Etape 3 : sur les pas de Charles de Foucauld De Fès à Taza
La vue du djebel Zalagh m'annonce la fin du Gharb. Je quitte une région agricole opulente où la verdure des jeunes pousses de blé, des champs de bettraves et de tabac cède la place aux pentes arides et parfois sans végétation du massif calcaire qui me sépare de la plaine du Saïs. En suivant le chemin de Foucauld j'aborde le Zalagh sur son flanc ouest c'est alors "qu'apparaît Fâs, émergeant comme une île blanche de la mer sombre de ses immenses jardins" (Reconnaissance au Maroc, par 18).
Je traverse la ville pour gagner le Mellah où Charles de Foucauld et son compagnon Mardochée passèrent un mois. Ils furent accueillis dans la maison de M. Bensimon où un épitaphe signale leur passage.
Je trouve l'hospitalité chez un religieux italien, le père Matteo, qui me fait découvrir le camp des migrants qui vivent près de la gare de Fès. Sur son propre denier il offre une soixantaine de repas chaque jour aux plus nécessiteux. Les archives de la paroisse conservent un poème daté de 1946 qui fait l'éloge de la capitale spirituelle du pays.
"Lentement le soleil descend vers l'horizon,
Par le vent du désert l'atmosphère alourdie
Laisse voir la cité, de torpeur engourdie
Immense tapis blanc tacheté de gazon.
Entre les minarets, splendide floraison,
Quand l'haleine du soir s'est à peine attiédie,
Comme l'encens, vers Dieu, monte une mélodie,
Chant joyeux du labeur, en fervente oraison.
C'est la voix des âniers réclamant le passage,
Moutchous de Mahomet martelant le message,
Marchands, muezzins, meskins, tolba et ouléma.
Fès nous offre d'antan cette vivante image,
Que ne sauraient bâtir ni roman ni cinéma,
Sous nos yeux renaît du passé le plus bel âge."
Il me faut ensuite gagner Tazaa en trois jours.

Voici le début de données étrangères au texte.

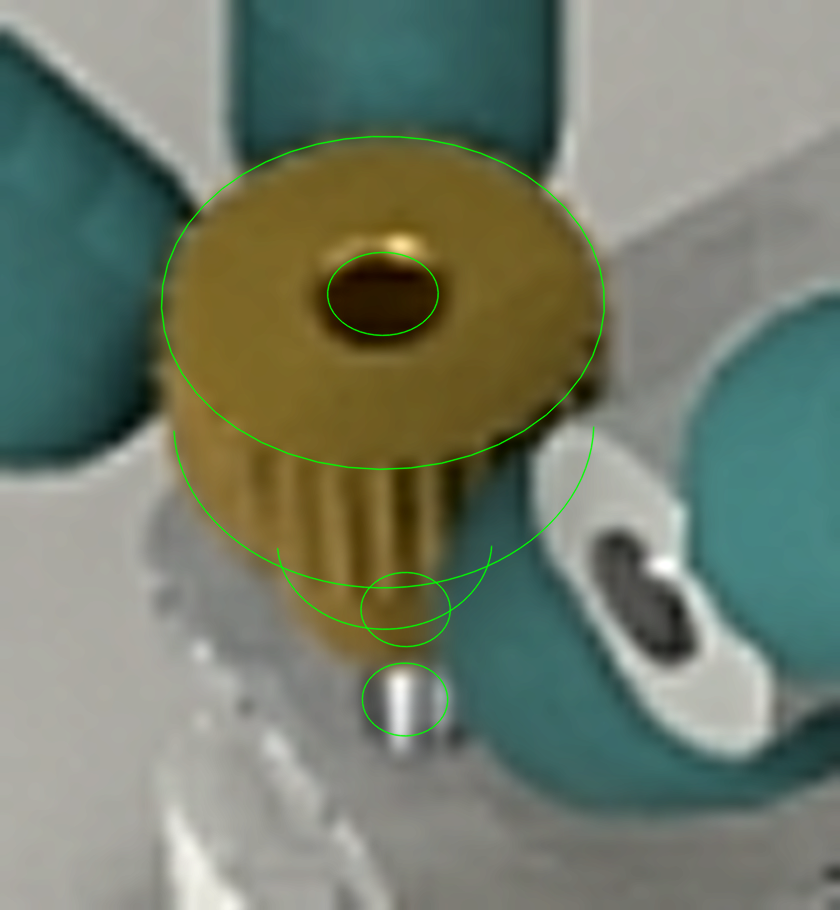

Je retrouve à la sortie de Fès l'oued Sebou qui serpente au milieu des marnes calcaires au pied des derniers contreforts du Rif. Là les montagnes sont toutes nues et consacrées à la céréaliculture. Elles offrent à la pluie un terrain de jeu gigantesque où l'eau érode le sol comme un château de sable.

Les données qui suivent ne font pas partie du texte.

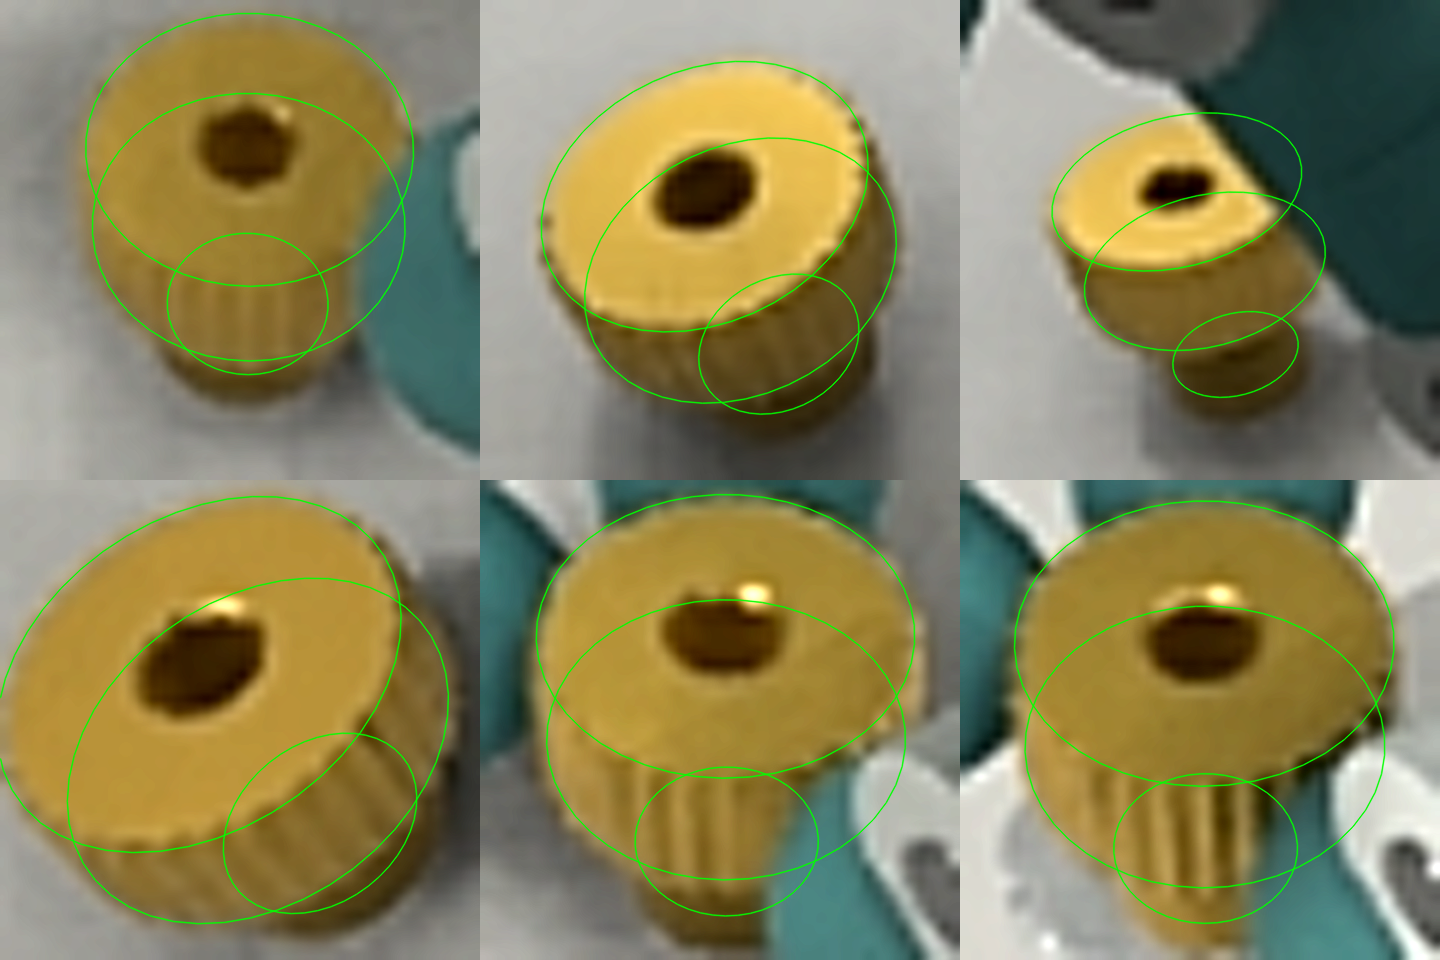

Pas un arbre, pas une terrasse qui ne puisse retenir la terre contre le fléau de l'érosion. Les conséquences de cette culture intensive jalonnent mon chemin. Les ravinements et les glissements de terrains se multiplient sur le versant nord de la vallée du Sebou.
Je passe la nuit dans une ferme où je prends un repos bien mérité. Le lendemain mon chemin longe les 6 mille hectares du lac Idriss. L'itinéraire exact de Foucauld se trouve probablement sous l'eau se cette gigantesque retenue artificielle.

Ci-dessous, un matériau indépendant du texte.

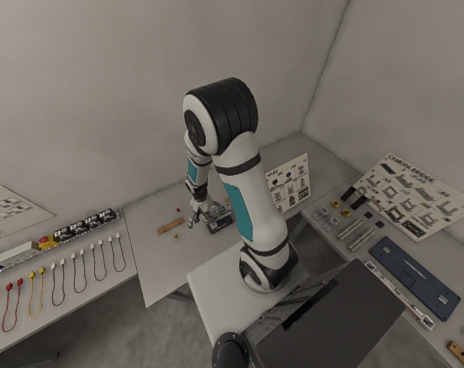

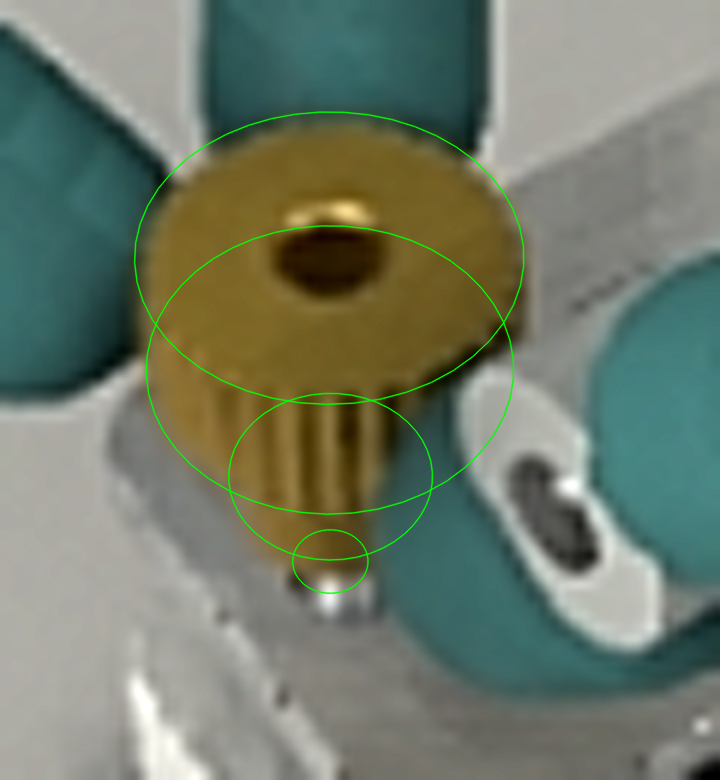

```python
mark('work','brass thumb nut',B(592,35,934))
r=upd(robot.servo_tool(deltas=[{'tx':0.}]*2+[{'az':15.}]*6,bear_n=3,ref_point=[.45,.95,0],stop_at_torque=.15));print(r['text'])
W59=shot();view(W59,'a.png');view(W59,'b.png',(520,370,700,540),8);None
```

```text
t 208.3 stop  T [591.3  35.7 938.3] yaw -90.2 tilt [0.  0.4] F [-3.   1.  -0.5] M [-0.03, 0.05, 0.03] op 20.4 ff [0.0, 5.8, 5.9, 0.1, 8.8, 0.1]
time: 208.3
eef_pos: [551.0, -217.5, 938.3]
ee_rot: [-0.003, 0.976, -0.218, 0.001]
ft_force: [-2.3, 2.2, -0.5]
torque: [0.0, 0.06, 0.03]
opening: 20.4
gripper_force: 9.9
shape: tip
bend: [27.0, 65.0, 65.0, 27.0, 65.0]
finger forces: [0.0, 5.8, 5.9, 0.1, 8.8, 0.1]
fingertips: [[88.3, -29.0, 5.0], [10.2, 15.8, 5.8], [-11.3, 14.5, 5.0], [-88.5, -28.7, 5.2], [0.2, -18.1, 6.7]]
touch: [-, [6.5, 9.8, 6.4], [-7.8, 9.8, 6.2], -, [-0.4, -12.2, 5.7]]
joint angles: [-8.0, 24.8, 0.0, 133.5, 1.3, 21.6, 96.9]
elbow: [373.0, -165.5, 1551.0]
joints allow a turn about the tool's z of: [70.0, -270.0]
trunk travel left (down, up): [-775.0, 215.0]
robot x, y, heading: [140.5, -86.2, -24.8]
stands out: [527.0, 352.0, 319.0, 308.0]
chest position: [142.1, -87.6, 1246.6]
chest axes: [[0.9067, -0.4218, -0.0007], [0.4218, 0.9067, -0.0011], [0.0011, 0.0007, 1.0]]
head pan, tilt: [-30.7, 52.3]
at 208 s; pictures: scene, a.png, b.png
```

La route fut encore longue ce jour là avant de trouver un hôte providentiel dans les environs d'Ouad Amlil. 'Omar m'accueille généreusement dans son auberge d' In Salah qui est un véritable petit paradis niché dans la montagne à quelques kilomètres du chemin de Foucauld.
Il faudra encore le lendemain franchir le col de Touhar avant d'arriver à Tazaa. Une fois parvenu là haut je rencontre Jamal qui sera mon guide pour découvrir les environs. Avant la construction du tunnel la voie ferrée, qui relie Rabat à Oujda, passait autrefois par le col.